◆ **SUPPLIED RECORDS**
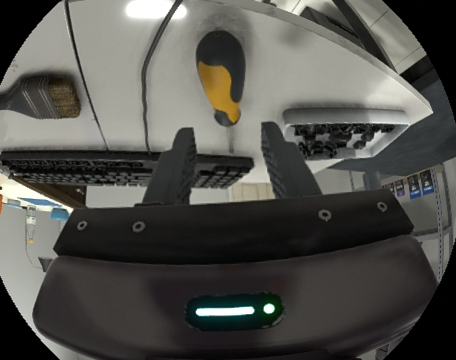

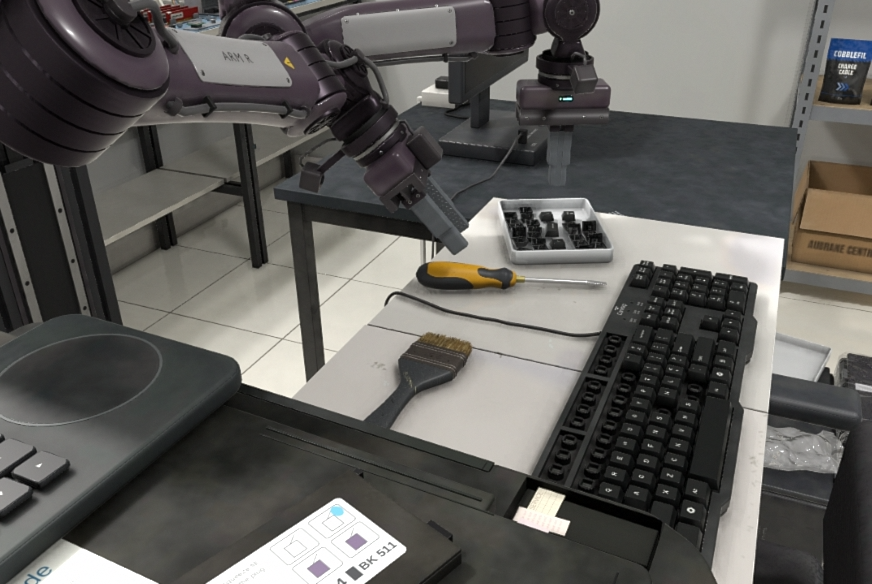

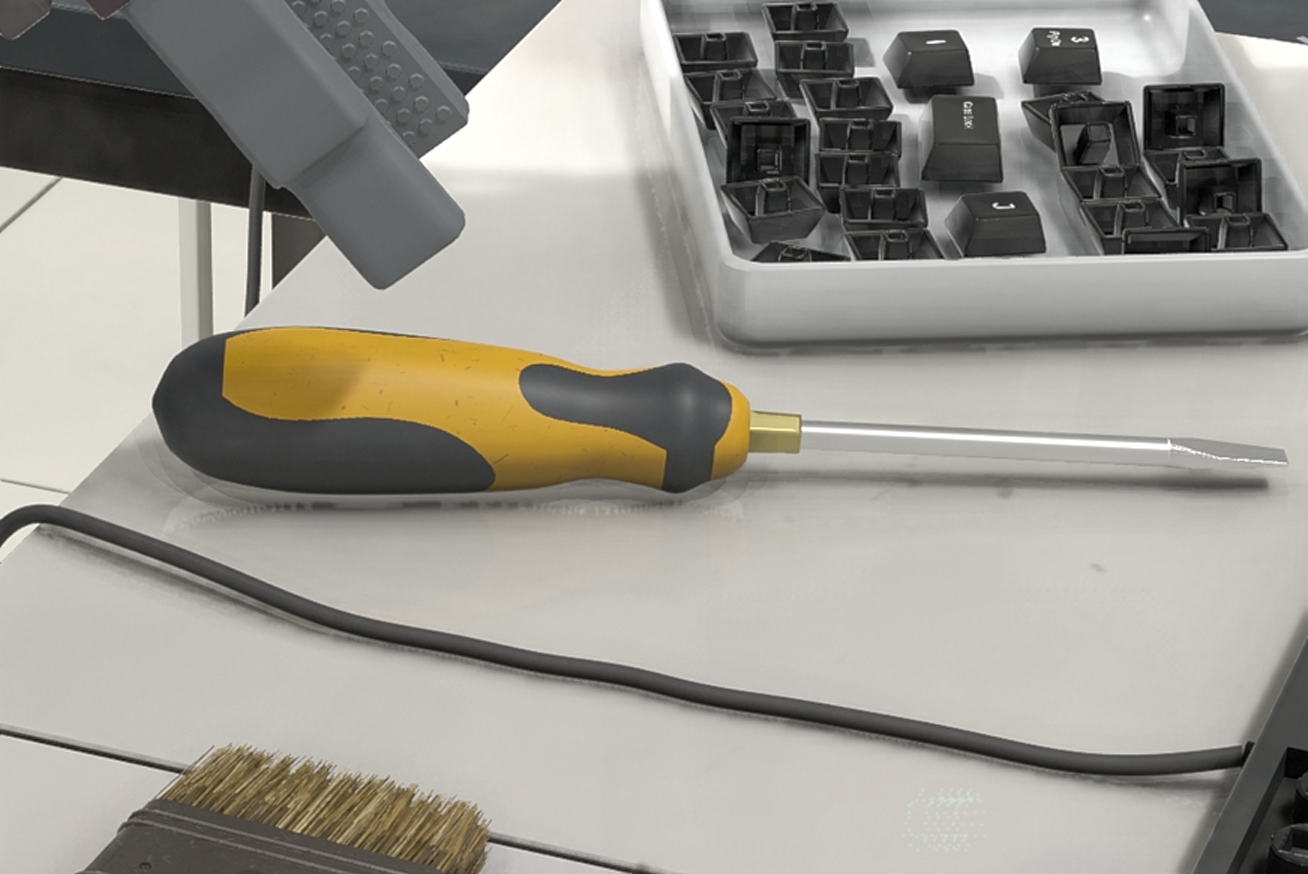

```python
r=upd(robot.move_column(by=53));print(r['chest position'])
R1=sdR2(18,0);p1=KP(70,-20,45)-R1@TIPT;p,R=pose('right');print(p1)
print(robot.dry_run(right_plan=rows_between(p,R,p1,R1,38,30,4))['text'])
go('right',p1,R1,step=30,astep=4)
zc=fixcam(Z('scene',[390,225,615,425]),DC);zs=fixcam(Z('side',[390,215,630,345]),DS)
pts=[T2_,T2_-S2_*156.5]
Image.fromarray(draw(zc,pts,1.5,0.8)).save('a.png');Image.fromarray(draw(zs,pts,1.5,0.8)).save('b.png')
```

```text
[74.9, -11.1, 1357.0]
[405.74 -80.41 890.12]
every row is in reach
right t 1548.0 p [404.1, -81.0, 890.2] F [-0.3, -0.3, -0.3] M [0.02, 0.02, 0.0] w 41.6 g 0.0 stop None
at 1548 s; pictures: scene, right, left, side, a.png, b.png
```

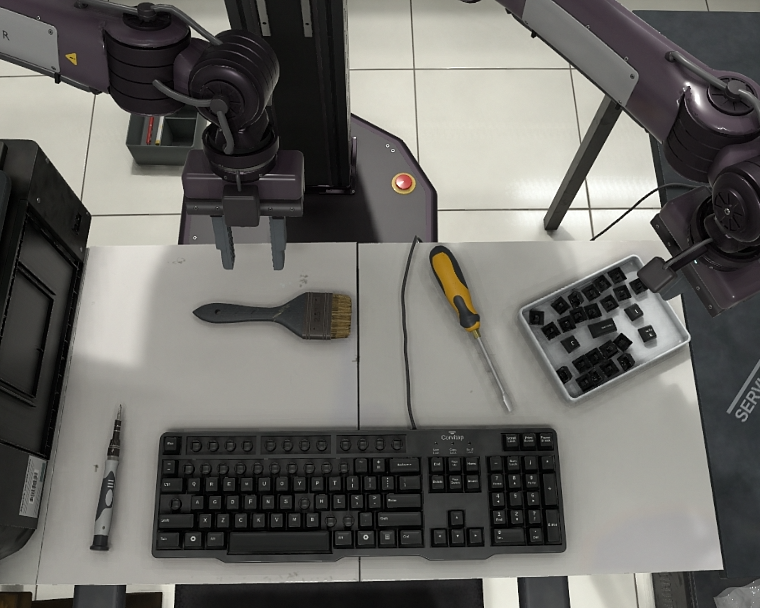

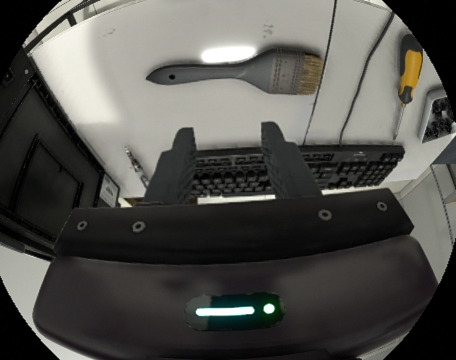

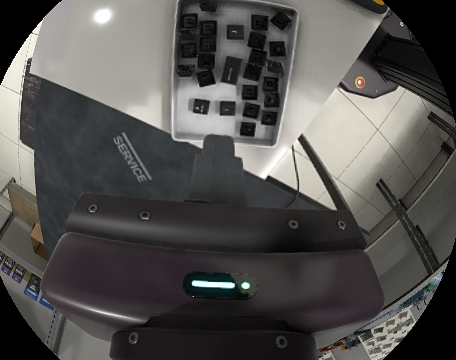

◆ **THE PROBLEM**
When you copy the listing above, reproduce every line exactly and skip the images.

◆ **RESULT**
```python
r=upd(robot.move_column(by=53));print(r['chest position'])
R1=sdR2(18,0);p1=KP(70,-20,45)-R1@TIPT;p,R=pose('right');print(p1)
print(robot.dry_run(right_plan=rows_between(p,R,p1,R1,38,30,4))['text'])
go('right',p1,R1,step=30,astep=4)
zc=fixcam(Z('scene',[390,225,615,425]),DC);zs=fixcam(Z('side',[390,215,630,345]),DS)
pts=[T2_,T2_-S2_*156.5]
Image.fromarray(draw(zc,pts,1.5,0.8)).save('a.png');Image.fromarray(draw(zs,pts,1.5,0.8)).save('b.png')
```

```text
[74.9, -11.1, 1357.0]
[405.74 -80.41 890.12]
every row is in reach
right t 1548.0 p [404.1, -81.0, 890.2] F [-0.3, -0.3, -0.3] M [0.02, 0.02, 0.0] w 41.6 g 0.0 stop None
at 1548 s; pictures: scene, right, left, side, a.png, b.png
```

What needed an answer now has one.